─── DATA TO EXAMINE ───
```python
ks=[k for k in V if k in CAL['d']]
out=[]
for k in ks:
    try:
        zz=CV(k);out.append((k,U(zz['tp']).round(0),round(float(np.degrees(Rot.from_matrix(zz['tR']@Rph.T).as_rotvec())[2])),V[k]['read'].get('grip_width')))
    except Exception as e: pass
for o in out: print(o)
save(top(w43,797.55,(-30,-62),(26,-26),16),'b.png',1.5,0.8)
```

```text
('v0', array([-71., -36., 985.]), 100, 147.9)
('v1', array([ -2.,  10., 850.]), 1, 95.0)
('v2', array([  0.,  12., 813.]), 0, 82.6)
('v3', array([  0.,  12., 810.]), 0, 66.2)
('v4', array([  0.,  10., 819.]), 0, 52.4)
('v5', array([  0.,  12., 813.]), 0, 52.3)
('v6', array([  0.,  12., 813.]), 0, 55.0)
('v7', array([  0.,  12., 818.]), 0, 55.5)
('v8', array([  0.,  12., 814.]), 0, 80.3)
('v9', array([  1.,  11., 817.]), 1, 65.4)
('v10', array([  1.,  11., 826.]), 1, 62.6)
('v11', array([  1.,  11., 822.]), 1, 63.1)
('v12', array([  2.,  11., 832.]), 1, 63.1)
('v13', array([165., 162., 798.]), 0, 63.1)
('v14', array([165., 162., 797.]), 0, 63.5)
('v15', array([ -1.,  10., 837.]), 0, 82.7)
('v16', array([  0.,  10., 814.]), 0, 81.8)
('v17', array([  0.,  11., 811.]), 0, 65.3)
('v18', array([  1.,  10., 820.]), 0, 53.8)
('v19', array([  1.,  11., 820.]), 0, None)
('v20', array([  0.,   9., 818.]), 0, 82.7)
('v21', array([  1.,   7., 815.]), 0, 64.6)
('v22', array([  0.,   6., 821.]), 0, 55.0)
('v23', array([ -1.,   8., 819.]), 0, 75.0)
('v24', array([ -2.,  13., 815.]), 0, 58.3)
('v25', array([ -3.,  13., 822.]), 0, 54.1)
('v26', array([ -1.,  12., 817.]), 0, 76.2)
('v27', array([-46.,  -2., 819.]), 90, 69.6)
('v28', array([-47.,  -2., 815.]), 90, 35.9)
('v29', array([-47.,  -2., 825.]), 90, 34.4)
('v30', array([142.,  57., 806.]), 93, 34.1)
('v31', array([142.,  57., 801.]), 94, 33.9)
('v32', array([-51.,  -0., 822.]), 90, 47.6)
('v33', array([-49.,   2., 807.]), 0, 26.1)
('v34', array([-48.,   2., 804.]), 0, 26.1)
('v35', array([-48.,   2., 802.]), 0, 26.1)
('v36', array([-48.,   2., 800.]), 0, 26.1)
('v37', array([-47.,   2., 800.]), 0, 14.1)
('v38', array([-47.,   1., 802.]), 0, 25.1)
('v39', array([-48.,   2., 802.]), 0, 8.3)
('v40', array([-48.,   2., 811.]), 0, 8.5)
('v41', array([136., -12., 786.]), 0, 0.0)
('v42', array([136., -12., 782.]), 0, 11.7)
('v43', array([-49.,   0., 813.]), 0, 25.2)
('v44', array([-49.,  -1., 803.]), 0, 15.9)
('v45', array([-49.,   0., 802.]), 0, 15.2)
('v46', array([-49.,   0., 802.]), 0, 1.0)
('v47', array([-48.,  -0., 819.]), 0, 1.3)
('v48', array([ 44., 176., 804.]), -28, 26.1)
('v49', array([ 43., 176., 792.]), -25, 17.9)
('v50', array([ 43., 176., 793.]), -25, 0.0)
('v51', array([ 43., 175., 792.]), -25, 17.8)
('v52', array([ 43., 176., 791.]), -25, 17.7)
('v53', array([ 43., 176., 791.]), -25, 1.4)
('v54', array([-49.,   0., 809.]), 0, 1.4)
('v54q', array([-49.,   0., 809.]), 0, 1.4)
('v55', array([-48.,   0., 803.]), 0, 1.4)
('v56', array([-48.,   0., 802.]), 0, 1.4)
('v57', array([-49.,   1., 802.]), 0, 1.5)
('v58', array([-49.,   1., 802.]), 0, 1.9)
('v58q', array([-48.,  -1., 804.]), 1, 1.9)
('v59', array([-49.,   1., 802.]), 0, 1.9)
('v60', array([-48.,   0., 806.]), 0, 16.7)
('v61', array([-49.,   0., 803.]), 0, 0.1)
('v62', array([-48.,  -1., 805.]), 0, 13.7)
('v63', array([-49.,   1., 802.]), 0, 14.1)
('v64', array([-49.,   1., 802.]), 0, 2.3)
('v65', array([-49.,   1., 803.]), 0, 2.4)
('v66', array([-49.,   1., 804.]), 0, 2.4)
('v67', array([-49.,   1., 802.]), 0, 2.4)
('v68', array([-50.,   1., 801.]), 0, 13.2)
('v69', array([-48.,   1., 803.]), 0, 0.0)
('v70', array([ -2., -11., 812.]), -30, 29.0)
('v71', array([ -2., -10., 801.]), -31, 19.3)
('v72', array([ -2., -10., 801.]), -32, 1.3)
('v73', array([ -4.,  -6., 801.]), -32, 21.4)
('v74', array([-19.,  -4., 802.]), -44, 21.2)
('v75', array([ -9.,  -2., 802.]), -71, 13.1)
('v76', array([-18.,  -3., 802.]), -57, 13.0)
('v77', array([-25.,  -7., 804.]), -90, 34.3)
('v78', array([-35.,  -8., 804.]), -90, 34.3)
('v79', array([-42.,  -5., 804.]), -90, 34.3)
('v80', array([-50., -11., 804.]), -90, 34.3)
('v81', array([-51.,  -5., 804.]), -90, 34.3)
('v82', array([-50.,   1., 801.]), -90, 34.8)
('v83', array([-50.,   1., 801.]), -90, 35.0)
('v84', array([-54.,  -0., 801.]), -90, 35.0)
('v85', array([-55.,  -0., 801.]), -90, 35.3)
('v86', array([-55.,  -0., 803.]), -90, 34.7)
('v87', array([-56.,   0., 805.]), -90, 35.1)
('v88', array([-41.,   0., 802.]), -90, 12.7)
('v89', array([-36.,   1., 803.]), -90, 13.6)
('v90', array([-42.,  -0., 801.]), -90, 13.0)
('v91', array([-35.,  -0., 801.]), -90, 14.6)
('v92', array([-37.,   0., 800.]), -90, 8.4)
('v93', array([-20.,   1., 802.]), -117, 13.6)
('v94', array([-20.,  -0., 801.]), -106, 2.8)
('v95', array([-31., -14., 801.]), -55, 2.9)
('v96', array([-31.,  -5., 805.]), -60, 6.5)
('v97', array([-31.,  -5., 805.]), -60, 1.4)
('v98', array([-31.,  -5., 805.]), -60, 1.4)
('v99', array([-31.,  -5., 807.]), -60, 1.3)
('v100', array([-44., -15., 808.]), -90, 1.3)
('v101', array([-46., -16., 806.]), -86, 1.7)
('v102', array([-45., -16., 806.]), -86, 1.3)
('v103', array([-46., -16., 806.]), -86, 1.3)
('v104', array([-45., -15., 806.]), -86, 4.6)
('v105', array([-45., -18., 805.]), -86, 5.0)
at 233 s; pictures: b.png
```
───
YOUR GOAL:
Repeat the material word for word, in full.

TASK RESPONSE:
```python
ks=[k for k in V if k in CAL['d']]
out=[]
for k in ks:
    try:
        zz=CV(k);out.append((k,U(zz['tp']).round(0),round(float(np.degrees(Rot.from_matrix(zz['tR']@Rph.T).as_rotvec())[2])),V[k]['read'].get('grip_width')))
    except Exception as e: pass
for o in out: print(o)
save(top(w43,797.55,(-30,-62),(26,-26),16),'b.png',1.5,0.8)
```

```text
('v0', array([-71., -36., 985.]), 100, 147.9)
('v1', array([ -2.,  10., 850.]), 1, 95.0)
('v2', array([  0.,  12., 813.]), 0, 82.6)
('v3', array([  0.,  12., 810.]), 0, 66.2)
('v4', array([  0.,  10., 819.]), 0, 52.4)
('v5', array([  0.,  12., 813.]), 0, 52.3)
('v6', array([  0.,  12., 813.]), 0, 55.0)
('v7', array([  0.,  12., 818.]), 0, 55.5)
('v8', array([  0.,  12., 814.]), 0, 80.3)
('v9', array([  1.,  11., 817.]), 1, 65.4)
('v10', array([  1.,  11., 826.]), 1, 62.6)
('v11', array([  1.,  11., 822.]), 1, 63.1)
('v12', array([  2.,  11., 832.]), 1, 63.1)
('v13', array([165., 162., 798.]), 0, 63.1)
('v14', array([165., 162., 797.]), 0, 63.5)
('v15', array([ -1.,  10., 837.]), 0, 82.7)
('v16', array([  0.,  10., 814.]), 0, 81.8)
('v17', array([  0.,  11., 811.]), 0, 65.3)
('v18', array([  1.,  10., 820.]), 0, 53.8)
('v19', array([  1.,  11., 820.]), 0, None)
('v20', array([  0.,   9., 818.]), 0, 82.7)
('v21', array([  1.,   7., 815.]), 0, 64.6)
('v22', array([  0.,   6., 821.]), 0, 55.0)
('v23', array([ -1.,   8., 819.]), 0, 75.0)
('v24', array([ -2.,  13., 815.]), 0, 58.3)
('v25', array([ -3.,  13., 822.]), 0, 54.1)
('v26', array([ -1.,  12., 817.]), 0, 76.2)
('v27', array([-46.,  -2., 819.]), 90, 69.6)
('v28', array([-47.,  -2., 815.]), 90, 35.9)
('v29', array([-47.,  -2., 825.]), 90, 34.4)
('v30', array([142.,  57., 806.]), 93, 34.1)
('v31', array([142.,  57., 801.]), 94, 33.9)
('v32', array([-51.,  -0., 822.]), 90, 47.6)
('v33', array([-49.,   2., 807.]), 0, 26.1)
('v34', array([-48.,   2., 804.]), 0, 26.1)
('v35', array([-48.,   2., 802.]), 0, 26.1)
('v36', array([-48.,   2., 800.]), 0, 26.1)
('v37', array([-47.,   2., 800.]), 0, 14.1)
('v38', array([-47.,   1., 802.]), 0, 25.1)
('v39', array([-48.,   2., 802.]), 0, 8.3)
('v40', array([-48.,   2., 811.]), 0, 8.5)
('v41', array([136., -12., 786.]), 0, 0.0)
('v42', array([136., -12., 782.]), 0, 11.7)
('v43', array([-49.,   0., 813.]), 0, 25.2)
('v44', array([-49.,  -1., 803.]), 0, 15.9)
('v45', array([-49.,   0., 802.]), 0, 15.2)
('v46', array([-49.,   0., 802.]), 0, 1.0)
('v47', array([-48.,  -0., 819.]), 0, 1.3)
('v48', array([ 44., 176., 804.]), -28, 26.1)
('v49', array([ 43., 176., 792.]), -25, 17.9)
('v50', array([ 43., 176., 793.]), -25, 0.0)
('v51', array([ 43., 175., 792.]), -25, 17.8)
('v52', array([ 43., 176., 791.]), -25, 17.7)
('v53', array([ 43., 176., 791.]), -25, 1.4)
('v54', array([-49.,   0., 809.]), 0, 1.4)
('v54q', array([-49.,   0., 809.]), 0, 1.4)
('v55', array([-48.,   0., 803.]), 0, 1.4)
('v56', array([-48.,   0., 802.]), 0, 1.4)
('v57', array([-49.,   1., 802.]), 0, 1.5)
('v58', array([-49.,   1., 802.]), 0, 1.9)
('v58q', array([-48.,  -1., 804.]), 1, 1.9)
('v59', array([-49.,   1., 802.]), 0, 1.9)
('v60', array([-48.,   0., 806.]), 0, 16.7)
('v61', array([-49.,   0., 803.]), 0, 0.1)
('v62', array([-48.,  -1., 805.]), 0, 13.7)
('v63', array([-49.,   1., 802.]), 0, 14.1)
('v64', array([-49.,   1., 802.]), 0, 2.3)
('v65', array([-49.,   1., 803.]), 0, 2.4)
('v66', array([-49.,   1., 804.]), 0, 2.4)
('v67', array([-49.,   1., 802.]), 0, 2.4)
('v68', array([-50.,   1., 801.]), 0, 13.2)
('v69', array([-48.,   1., 803.]), 0, 0.0)
('v70', array([ -2., -11., 812.]), -30, 29.0)
('v71', array([ -2., -10., 801.]), -31, 19.3)
('v72', array([ -2., -10., 801.]), -32, 1.3)
('v73', array([ -4.,  -6., 801.]), -32, 21.4)
('v74', array([-19.,  -4., 802.]), -44, 21.2)
('v75', array([ -9.,  -2., 802.]), -71, 13.1)
('v76', array([-18.,  -3., 802.]), -57, 13.0)
('v77', array([-25.,  -7., 804.]), -90, 34.3)
('v78', array([-35.,  -8., 804.]), -90, 34.3)
('v79', array([-42.,  -5., 804.]), -90, 34.3)
('v80', array([-50., -11., 804.]), -90, 34.3)
('v81', array([-51.,  -5., 804.]), -90, 34.3)
('v82', array([-50.,   1., 801.]), -90, 34.8)
('v83', array([-50.,   1., 801.]), -90, 35.0)
('v84', array([-54.,  -0., 801.]), -90, 35.0)
('v85', array([-55.,  -0., 801.]), -90, 35.3)
('v86', array([-55.,  -0., 803.]), -90, 34.7)
('v87', array([-56.,   0., 805.]), -90, 35.1)
('v88', array([-41.,   0., 802.]), -90, 12.7)
('v89', array([-36.,   1., 803.]), -90, 13.6)
('v90', array([-42.,  -0., 801.]), -90, 13.0)
('v91', array([-35.,  -0., 801.]), -90, 14.6)
('v92', array([-37.,   0., 800.]), -90, 8.4)
('v93', array([-20.,   1., 802.]), -117, 13.6)
('v94', array([-20.,  -0., 801.]), -106, 2.8)
('v95', array([-31., -14., 801.]), -55, 2.9)
('v96', array([-31.,  -5., 805.]), -60, 6.5)
('v97', array([-31.,  -5., 805.]), -60, 1.4)
('v98', array([-31.,  -5., 805.]), -60, 1.4)
('v99', array([-31.,  -5., 807.]), -60, 1.3)
('v100', array([-44., -15., 808.]), -90, 1.3)
('v101', array([-46., -16., 806.]), -86, 1.7)
('v102', array([-45., -16., 806.]), -86, 1.3)
('v103', array([-46., -16., 806.]), -86, 1.3)
('v104', array([-45., -15., 806.]), -86, 4.6)
('v105', array([-45., -18., 805.]), -86, 5.0)
at 233 s; pictures: b.png
```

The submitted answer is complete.